3. The Vettath sampardayam in Ramanattam(which later became Kathakali) originated from Vettah nadu,.
References
Tributary Trade and China's Relations with the West – JK Fairbank
China & Calicut in the early ming period – Roderich Ptak
Samoothirinaad – NM Nampoothiri
6 comments:
I do agree your point
"The excellent article by Roderich Ptak would have reached a complete and proper conclusion if he had access to more Malabar history books, but then again, Malabar history is neither well understood and recorded by indigenous people living then, nor are the relations with foreign traders well documented."
Terrain knowledge does matter here, same like Malabar and Ma'bar which is a common error happening to the historians of west when writes about east. and Ptak's conclusion on the name Ch'eli is not exactly right but opens to the fact that the place is a maritime city in indian ocean. and really appreciate your effort.
And we have to work more for these kinds of rediscoveries about our glorious past.
Very informative.
Thanks Thoufeek..
there is much more behind each of these stories, questions raise more questions...and the quest for answers goes on...
thanks PNS..
Thank you, Maddy for this exciting post.The entire hypothesis hinges on the identity of Cheli. Even if it is admitted that it was a neighbouring kingdom, it would be far-fetched to identify it with Vettathnad. We may need much more evidence to reach such a conclusion.

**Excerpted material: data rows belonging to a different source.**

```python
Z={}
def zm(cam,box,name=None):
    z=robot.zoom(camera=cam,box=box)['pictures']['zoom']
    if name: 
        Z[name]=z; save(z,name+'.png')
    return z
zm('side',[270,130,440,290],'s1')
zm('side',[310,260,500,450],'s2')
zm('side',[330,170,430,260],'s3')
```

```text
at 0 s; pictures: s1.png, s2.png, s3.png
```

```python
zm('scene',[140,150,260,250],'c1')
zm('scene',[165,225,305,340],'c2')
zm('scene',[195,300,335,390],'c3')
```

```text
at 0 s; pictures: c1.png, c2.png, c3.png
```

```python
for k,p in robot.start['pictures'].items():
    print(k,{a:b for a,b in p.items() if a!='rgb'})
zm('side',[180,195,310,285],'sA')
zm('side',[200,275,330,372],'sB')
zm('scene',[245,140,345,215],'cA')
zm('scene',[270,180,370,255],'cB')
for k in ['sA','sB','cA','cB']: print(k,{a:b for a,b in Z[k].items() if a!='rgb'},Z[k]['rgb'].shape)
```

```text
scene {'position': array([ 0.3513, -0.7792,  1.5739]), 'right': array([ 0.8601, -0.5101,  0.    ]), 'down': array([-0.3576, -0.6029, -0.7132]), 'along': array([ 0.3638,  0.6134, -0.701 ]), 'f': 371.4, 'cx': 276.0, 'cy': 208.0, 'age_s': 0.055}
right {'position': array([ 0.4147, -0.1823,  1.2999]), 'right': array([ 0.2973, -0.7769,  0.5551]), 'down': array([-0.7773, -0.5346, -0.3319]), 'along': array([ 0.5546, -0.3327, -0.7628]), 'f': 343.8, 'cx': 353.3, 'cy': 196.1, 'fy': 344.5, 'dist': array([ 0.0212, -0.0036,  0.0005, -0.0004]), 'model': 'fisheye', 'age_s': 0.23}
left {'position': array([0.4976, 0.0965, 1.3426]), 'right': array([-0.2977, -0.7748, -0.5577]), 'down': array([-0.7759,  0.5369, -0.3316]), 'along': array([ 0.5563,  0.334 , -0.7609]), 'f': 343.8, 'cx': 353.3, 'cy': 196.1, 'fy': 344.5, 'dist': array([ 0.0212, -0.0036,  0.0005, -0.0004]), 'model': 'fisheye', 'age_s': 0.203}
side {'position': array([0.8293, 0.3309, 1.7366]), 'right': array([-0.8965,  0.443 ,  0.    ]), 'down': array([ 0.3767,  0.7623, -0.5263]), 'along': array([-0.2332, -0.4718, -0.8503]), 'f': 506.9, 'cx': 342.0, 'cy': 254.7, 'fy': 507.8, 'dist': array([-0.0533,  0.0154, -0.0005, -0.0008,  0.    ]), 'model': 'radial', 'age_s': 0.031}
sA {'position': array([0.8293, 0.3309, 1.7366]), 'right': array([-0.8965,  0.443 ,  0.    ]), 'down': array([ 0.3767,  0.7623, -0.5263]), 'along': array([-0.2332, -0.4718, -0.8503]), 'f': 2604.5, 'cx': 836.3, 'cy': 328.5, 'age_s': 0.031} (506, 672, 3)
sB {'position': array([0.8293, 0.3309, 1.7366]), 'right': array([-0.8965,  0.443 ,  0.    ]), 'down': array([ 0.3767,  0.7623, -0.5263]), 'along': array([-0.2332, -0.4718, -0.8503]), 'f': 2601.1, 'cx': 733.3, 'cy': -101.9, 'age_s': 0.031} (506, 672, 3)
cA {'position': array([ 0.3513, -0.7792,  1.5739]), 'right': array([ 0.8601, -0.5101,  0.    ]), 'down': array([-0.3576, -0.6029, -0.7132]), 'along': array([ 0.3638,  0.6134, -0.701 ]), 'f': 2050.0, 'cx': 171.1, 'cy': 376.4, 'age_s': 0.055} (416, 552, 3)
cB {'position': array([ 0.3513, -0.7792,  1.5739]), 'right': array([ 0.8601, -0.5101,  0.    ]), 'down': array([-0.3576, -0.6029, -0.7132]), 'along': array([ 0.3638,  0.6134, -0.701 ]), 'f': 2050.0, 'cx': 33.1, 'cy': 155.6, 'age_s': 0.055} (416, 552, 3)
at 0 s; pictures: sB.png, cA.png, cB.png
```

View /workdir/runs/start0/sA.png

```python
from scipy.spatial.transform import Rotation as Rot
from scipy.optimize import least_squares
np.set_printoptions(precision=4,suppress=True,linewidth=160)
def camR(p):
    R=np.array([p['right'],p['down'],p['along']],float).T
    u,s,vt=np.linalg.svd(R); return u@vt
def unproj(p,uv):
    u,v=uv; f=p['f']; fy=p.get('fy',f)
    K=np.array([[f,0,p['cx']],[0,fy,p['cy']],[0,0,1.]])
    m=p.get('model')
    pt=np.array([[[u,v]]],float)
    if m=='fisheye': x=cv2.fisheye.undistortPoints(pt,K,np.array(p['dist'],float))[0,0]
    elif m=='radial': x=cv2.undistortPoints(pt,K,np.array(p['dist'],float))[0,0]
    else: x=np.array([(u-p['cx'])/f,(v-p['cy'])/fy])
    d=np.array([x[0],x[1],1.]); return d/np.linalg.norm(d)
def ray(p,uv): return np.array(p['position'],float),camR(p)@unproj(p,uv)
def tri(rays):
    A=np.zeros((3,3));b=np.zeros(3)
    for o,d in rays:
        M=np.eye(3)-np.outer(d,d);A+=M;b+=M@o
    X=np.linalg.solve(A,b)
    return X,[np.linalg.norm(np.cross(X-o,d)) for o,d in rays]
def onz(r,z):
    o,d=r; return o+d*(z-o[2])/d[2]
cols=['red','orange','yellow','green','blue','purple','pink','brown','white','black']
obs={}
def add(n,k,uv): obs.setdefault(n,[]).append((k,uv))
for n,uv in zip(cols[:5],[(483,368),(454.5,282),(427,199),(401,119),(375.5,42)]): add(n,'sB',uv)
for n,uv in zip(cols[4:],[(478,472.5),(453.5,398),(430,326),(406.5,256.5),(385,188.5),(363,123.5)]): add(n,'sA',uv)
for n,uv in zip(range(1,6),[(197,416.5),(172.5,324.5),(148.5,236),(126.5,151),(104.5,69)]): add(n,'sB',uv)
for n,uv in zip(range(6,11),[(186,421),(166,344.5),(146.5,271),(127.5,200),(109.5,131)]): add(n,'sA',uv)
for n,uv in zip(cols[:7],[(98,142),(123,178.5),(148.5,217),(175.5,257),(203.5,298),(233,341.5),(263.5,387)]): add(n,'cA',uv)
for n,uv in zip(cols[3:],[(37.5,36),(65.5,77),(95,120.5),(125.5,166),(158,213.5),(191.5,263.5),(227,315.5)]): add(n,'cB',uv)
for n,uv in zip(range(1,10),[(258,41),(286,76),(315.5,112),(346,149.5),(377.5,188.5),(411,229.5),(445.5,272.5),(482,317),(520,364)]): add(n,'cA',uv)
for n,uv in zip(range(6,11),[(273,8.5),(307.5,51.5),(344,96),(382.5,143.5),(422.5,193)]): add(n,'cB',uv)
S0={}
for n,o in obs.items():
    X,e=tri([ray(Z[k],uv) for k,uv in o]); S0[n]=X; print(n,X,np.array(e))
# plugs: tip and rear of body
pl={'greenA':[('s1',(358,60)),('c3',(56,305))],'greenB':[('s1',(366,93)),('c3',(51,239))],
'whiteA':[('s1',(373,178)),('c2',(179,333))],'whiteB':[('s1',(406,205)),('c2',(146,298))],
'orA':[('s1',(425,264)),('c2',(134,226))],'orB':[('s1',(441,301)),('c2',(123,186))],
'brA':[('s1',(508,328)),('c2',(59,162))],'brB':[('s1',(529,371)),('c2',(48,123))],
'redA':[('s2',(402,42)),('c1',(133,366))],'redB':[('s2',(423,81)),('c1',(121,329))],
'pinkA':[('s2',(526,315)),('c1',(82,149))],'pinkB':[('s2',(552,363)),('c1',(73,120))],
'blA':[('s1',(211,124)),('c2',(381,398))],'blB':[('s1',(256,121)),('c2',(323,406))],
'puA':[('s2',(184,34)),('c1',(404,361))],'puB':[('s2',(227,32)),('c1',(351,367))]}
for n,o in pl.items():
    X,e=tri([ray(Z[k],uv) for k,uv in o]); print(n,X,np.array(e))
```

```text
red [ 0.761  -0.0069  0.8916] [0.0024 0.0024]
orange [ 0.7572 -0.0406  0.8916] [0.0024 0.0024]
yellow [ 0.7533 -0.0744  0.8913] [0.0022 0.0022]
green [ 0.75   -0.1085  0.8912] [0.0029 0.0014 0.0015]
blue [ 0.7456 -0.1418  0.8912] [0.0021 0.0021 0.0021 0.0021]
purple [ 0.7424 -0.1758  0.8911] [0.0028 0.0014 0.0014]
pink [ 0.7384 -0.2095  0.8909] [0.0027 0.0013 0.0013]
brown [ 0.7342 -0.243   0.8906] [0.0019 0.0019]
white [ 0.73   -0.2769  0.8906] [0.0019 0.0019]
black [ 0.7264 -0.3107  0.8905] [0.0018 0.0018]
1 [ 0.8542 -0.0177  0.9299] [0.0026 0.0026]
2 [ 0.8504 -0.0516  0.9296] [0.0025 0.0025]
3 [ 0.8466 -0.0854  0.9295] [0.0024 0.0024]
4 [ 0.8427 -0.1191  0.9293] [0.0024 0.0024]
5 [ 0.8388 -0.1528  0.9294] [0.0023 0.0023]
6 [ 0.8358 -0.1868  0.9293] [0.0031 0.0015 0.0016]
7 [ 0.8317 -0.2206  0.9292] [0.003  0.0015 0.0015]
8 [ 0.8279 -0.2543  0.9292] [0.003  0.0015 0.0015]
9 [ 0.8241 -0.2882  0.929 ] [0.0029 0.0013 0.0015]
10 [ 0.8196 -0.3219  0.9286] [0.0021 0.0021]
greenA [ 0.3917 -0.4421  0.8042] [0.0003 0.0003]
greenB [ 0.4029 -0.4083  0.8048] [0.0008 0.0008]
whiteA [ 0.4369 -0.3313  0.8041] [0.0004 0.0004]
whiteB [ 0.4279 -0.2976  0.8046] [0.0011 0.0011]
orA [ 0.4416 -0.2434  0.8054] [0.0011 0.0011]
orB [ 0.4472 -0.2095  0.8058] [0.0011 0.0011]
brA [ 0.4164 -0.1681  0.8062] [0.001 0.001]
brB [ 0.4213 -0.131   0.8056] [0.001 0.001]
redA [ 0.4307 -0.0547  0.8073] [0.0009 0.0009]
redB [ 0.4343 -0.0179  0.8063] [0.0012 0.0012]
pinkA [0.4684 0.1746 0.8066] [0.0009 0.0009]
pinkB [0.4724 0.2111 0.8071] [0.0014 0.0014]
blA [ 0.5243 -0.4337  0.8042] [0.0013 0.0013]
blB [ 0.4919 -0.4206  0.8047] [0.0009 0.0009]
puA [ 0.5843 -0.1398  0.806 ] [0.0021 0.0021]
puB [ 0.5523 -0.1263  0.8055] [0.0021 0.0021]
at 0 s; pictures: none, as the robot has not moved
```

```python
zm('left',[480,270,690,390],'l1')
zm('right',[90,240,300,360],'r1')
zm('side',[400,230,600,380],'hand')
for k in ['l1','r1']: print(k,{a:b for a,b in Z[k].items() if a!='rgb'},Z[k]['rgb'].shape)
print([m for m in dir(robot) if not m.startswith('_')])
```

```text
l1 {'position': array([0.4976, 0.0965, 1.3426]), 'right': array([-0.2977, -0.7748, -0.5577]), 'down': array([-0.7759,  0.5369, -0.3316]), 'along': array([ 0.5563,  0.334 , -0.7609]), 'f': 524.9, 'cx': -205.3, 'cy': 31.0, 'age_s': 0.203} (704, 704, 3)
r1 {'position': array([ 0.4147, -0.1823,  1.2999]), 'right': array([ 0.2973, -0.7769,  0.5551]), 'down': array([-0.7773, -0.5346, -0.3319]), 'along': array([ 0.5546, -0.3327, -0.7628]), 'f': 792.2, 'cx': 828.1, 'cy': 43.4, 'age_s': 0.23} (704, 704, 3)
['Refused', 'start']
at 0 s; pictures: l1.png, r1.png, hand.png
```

There was a seminar in Beijing recently on 'Calicut and China' which I was privileged to attend. Chinese scholars emphasised that exchange of emissaries had been a normal practice even before the Ming dynasty. Wang Dayuan was deputed by the Yuan emperor. Ibn Batuta himself testifies to several Chinese in Calicut. The first Emperor of Mings, Hongwu had sent several envoys to Calicut, one of them Wen Liang came in 1370 and returned with Calicut emissaries. The next Emperor YongLe first sent Yin Qing in 1403 who returned with many emissaries (probably including the Cheli emissary). They travelled back with Zheng He during his first voyage.
One argument favouring the Chaliyam hypothesis is the fact that Chaliyam was supposed to have been a Jewish enclave (due to the flourishing Calico industry). According to Chinese historians, the first Calicut residents in China were probably Jews in the 10th Century. There exist some Jewish records in Kaifeng (old Bianliang) testifying to this Calicut link. Muslims followed.
The post gives a new dimension to the Calicut-China link and needs to be pursued.
Thnaks CHF..
To this, I have to add some but first a reminder of the chaliya community
http://historicalleys.blogspot.com/2010/02/calico-and-its-origins.html
Then to clarify that the transliterated word from Chinese looks like this Ch'e-li. Now if you go back to the Ma Huan writing about Calicut he says, western ocean cloth, namely the Ch'e-li cloth in this country comes from the neighboring country of k'an-pa-i. Ibn Batuta infers this is Shaliyat. An early rendering of this word was assumed to be Koyampadi or Coimbatore, but with the Chaliyas settled around Chalium, the latter found more acceptance.